2022-06-13 Thread GitBox


ulysses-you commented on code in PR #36856:
URL: https://github.com/apache/spark/pull/36856#discussion_r89692


##
sql/catalyst/src/main/scala/org/apache/spark/sql/catalyst/expressions/arithmetic.scala:
##
@@ -53,6 +53,17 @@ case class UnaryMinus(
   override def toString: String = s"-$child"
 
   private lazy val numeric = TypeUtils.getNumeric(dataType, failOnError)
+  private lazy val unaryMinusFunc: Any => Any = dataType match {

Review Comment:
   Do you mean rewrite it to ?
   ```scala
   private def unaryMinusFunc: Any => Any = dataType match {
 ..
   ```
   
   The reason I pull out and make it as lazy val is: the data type is known 
before do eval in an expression.

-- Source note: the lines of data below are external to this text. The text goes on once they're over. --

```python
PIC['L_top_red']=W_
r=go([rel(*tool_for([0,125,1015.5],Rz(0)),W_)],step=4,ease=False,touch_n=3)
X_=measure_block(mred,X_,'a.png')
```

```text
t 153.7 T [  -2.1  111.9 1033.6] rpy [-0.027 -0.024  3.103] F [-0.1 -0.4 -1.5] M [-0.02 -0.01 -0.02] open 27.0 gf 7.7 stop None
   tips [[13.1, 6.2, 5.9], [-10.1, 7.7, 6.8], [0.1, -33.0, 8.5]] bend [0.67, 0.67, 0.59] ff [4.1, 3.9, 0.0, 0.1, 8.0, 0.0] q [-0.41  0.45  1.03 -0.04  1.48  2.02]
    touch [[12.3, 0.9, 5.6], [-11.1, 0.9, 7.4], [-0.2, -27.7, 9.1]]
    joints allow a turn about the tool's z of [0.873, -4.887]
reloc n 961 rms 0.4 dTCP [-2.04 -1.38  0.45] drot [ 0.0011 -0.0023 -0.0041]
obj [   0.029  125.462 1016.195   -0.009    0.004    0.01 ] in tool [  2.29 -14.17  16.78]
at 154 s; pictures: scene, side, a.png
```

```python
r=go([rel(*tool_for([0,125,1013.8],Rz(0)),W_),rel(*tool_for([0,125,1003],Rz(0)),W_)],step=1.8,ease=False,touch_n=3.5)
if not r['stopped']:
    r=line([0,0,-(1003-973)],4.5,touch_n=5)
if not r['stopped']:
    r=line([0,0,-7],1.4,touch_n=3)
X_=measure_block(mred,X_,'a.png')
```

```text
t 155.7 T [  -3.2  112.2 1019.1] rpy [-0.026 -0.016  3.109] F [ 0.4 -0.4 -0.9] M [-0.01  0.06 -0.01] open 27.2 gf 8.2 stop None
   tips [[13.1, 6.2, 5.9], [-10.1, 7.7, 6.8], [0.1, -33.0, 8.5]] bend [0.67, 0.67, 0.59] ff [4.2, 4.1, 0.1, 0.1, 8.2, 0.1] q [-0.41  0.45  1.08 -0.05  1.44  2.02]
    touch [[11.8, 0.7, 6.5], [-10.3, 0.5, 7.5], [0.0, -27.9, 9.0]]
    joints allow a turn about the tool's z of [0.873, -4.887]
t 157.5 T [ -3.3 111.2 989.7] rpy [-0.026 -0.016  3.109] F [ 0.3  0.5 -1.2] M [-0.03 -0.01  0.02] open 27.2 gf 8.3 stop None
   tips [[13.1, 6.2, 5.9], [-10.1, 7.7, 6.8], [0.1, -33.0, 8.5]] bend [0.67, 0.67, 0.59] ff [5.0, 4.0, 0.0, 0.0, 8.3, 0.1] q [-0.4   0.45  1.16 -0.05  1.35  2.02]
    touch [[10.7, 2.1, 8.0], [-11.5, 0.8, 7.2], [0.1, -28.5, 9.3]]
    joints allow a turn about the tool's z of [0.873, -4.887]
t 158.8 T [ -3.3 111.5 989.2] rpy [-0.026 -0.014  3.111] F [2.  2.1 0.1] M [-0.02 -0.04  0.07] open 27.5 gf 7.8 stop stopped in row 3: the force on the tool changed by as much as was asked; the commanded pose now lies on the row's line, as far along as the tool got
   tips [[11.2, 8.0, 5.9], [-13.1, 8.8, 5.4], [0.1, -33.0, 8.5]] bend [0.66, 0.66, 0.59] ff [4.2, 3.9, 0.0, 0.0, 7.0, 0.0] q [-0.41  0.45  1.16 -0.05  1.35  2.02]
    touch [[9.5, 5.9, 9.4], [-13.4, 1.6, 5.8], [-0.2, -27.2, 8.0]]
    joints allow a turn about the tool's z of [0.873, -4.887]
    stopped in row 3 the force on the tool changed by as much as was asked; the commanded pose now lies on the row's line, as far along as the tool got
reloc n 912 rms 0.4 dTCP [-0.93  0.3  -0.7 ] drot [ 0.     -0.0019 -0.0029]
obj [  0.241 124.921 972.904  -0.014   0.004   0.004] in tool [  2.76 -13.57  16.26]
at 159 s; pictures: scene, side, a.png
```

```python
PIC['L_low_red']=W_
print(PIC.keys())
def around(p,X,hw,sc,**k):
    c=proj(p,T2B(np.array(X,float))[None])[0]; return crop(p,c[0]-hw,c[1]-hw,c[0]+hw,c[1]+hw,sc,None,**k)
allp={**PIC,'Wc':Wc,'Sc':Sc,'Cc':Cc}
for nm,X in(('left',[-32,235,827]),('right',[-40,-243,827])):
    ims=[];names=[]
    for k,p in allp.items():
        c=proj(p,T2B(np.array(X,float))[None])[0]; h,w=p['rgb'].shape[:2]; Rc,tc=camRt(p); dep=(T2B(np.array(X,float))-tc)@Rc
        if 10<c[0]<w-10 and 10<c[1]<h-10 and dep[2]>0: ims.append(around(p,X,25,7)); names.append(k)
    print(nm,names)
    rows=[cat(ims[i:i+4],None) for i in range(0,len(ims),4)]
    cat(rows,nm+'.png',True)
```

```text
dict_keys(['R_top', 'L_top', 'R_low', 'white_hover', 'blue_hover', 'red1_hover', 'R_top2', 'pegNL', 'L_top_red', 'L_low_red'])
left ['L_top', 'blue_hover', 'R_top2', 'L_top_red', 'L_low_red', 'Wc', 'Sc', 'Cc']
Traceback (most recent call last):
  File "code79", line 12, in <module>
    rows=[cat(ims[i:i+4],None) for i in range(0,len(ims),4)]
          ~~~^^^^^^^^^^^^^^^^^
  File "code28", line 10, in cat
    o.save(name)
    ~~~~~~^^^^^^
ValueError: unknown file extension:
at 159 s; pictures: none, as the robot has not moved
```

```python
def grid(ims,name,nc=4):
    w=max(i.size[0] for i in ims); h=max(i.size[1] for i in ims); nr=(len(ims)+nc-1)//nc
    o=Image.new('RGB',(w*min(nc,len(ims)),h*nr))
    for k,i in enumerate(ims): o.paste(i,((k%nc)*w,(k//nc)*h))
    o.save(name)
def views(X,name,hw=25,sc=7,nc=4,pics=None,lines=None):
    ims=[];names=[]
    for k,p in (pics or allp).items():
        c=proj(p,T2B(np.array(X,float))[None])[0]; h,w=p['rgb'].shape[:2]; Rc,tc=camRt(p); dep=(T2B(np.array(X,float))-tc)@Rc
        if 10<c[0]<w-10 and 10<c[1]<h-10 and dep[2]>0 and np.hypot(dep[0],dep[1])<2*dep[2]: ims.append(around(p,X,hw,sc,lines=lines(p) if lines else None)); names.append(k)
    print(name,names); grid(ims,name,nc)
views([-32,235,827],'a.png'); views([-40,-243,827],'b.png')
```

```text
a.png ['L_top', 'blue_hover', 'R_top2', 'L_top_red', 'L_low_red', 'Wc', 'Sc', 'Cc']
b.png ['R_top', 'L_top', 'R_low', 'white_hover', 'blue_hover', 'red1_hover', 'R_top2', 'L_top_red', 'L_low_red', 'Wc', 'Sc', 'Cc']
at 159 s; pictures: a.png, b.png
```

Let's say if the data type is integer,
   - then the function can be elimiated to `input  => numeric.negate(input)` 
during execution
   - if you declare it as a function, then the function would be during 
execution:
 ```scala
 dataType match {
   
   case _ => input => numeric.negate(input)
 ```
   
   The overhead is not about creating a function, but the data type matching 
elimination. So I think the lazy val is more efficient ?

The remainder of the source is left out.